Just as importantly, governance around supply-chain risk must be elevated to the same level as power, cooling, and uptime guarantees in contracts with hyperscalers and large tenants. Secure-by-design campuses will embed requirements for hardware provenance, firmware update hygiene, and ongoing vulnerability disclosure into master service agreements and construction/operations contracts, with clear accountability for remediation when a supplier is implicated in espionage or sabotage activity.

In a world where nation-state rivalries can play out through subtle manipulations of hardware, code, or timing rather than overt attacks, data center sponsors who cannot prove supply-chain integrity will face growing pressure from regulators, insurers, and investors who increasingly see hardware trust as a prerequisite for the resilience of AI and cloud infrastructure.

Engineering Campuses that Are Secure by Design

Once component hardware has been vetted, engineering campuses that are secure by design begins with assuming adversaries will first target internet-exposed and OT edge devices. From there, security architects must design an environment that makes it difficult for any foothold at the edge to be leveraged by attackers to effect a grid-scale disruption or safety-critical failure.
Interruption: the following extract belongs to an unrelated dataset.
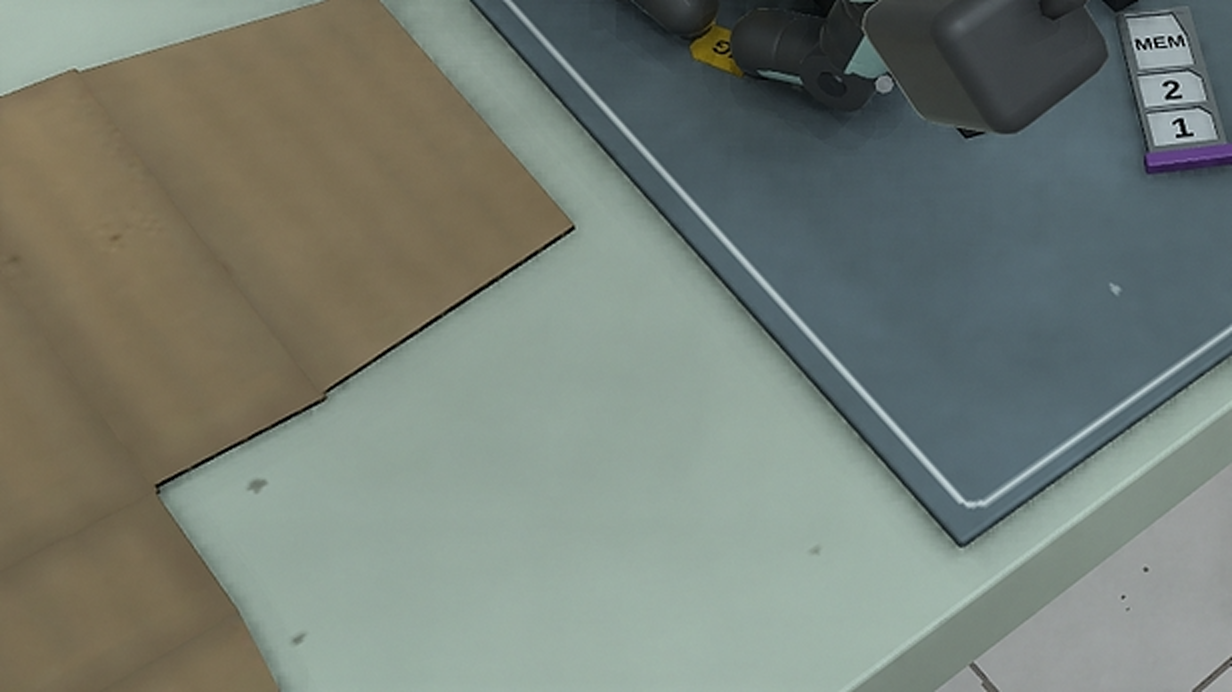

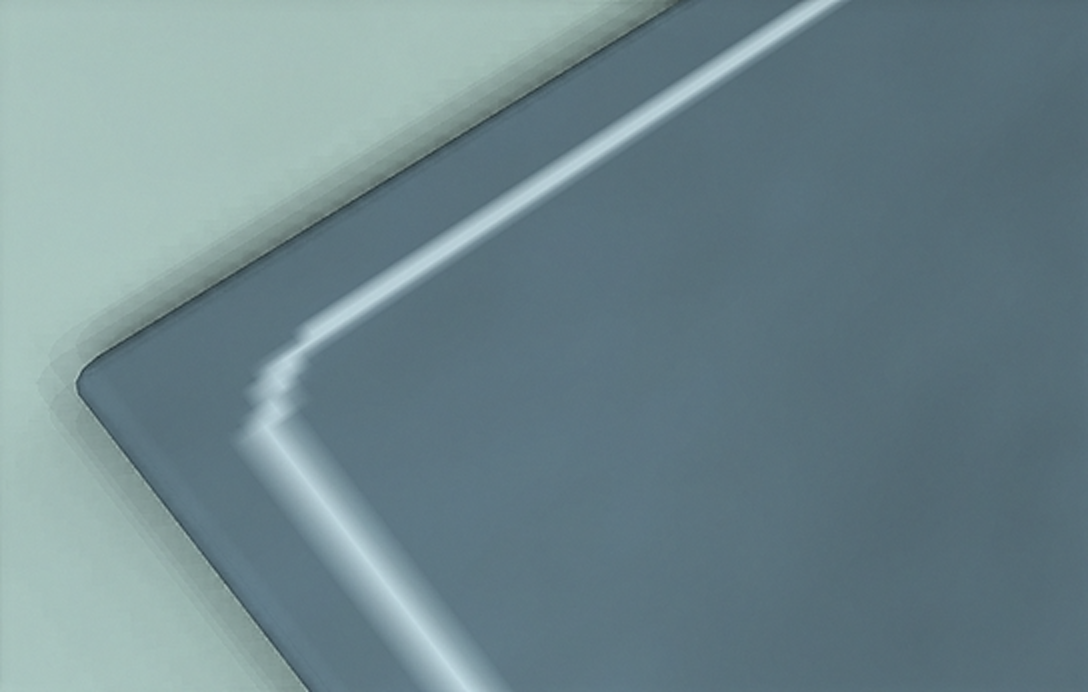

As geopolitically motivated campaigns against energy infrastructure accelerate, including recent Russia-nexus attacks on the Polish power system and Romania’s national oil pipeline operator, it is increasingly clear that both state-linked and criminal groups see energy and digital infrastructure as leverage points in a wider contest. In Poland last December, actors linked to the Russia-sponsored Sandworm advanced persistent threat group (APT) focused on the distributed edge of the grid, compromising remote terminal units (RTUs), firewalls, and communications gateways at substations and distributed energy facilities.

This precedent-setting cyberattack—the first to directly target distributed energy resources in a NATO member’s power system—is indicative of the current threat landscape for Western critical infrastructure. For defenders, Sandworm’s campaign underscores how fragile edge devices are and how vital it is to harden the gateways that sit at the OT boundary. From an engineering standpoint, the first pillar of secure by design in data center campuses is disciplined network segmentation that treats OT as a distinct, high-consequence domain rather than an extension of corporate IT.

OT networks should be carved into functional and geographic zones. In practice, these zones should separate, for example, building management from generator controls, from battery systems, from grid-interconnection protection, with tightly controlled conduits between them. These zones should also be enforced by OT-aware firewalls and protocol-constrained paths that allow only the specific traffic required for operations.

Within this model, hardware-enforced unidirectional gateways and data diodes offer uniquely risk-adjusted protection at key boundaries. By allowing telemetry and process data to flow outward from OT to IT and monitoring systems while physically blocking any return path, data diodes, in particular, sharply reduce the chances that a web-based intrusion or enterprise IT admin compromise can be leveraged to effect an OT cyber disaster.

In practice, this means placing data diodes at the key demarcation points—between the data center’s OT and corporate IT, between on-site generation controls and the broader campus, and at interfaces with utility systems—so operators preserve visibility into power, cooling, and safety systems without exposing those domains to bidirectional network risk.

A second foundational element of secure-by-design campuses is a clear, continuously maintained OT asset inventory that captures every PLC, RTU, relay, drive, building controller, gateway, sensor, and engineering workstation, along with its network location, firmware version, vendor, and criticality. Effective segmentation and defensible architecture depend on knowing what you have and how it communicates.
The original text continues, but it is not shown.